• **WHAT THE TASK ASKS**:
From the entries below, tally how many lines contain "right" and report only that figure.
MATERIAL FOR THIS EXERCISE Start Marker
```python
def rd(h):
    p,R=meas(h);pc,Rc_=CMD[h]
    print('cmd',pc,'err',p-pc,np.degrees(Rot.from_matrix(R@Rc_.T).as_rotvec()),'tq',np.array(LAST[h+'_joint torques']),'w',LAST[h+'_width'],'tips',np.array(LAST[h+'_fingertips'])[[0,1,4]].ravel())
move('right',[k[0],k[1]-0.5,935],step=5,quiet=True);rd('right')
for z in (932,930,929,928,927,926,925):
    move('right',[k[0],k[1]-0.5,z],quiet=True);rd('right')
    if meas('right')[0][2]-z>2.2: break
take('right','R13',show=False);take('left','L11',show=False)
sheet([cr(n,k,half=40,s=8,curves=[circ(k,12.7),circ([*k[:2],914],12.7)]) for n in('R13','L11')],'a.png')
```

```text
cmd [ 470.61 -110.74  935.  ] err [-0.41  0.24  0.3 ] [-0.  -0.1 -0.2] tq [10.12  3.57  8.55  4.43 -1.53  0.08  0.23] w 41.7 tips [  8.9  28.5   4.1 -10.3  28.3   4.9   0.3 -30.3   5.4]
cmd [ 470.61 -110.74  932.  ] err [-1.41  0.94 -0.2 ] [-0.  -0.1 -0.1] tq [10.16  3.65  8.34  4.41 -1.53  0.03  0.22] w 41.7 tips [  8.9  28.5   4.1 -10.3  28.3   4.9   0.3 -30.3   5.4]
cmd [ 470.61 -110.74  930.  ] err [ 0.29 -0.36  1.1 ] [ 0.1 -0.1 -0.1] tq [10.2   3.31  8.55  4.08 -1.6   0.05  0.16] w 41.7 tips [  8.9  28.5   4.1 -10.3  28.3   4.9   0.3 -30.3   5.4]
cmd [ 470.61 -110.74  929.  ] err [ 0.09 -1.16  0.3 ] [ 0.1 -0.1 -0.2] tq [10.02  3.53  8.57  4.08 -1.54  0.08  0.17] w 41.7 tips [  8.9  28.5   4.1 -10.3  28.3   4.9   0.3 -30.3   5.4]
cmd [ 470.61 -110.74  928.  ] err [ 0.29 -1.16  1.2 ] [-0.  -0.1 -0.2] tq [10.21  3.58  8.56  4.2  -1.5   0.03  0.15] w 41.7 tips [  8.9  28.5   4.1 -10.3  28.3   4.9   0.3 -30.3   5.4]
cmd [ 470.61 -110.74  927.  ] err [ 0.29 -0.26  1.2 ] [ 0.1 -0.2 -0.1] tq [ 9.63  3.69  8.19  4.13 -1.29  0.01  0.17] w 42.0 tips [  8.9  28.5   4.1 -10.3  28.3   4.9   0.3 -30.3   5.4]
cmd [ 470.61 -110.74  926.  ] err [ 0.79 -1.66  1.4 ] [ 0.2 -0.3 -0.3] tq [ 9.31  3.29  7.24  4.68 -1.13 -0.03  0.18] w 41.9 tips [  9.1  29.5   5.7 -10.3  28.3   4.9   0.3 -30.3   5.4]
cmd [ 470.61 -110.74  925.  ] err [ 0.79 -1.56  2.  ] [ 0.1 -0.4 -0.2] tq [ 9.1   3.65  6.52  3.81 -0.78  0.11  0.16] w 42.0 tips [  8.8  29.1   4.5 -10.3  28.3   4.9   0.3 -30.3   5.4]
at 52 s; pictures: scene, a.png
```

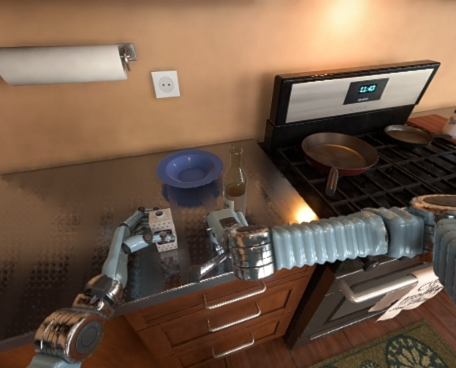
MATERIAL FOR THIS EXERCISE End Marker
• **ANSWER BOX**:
4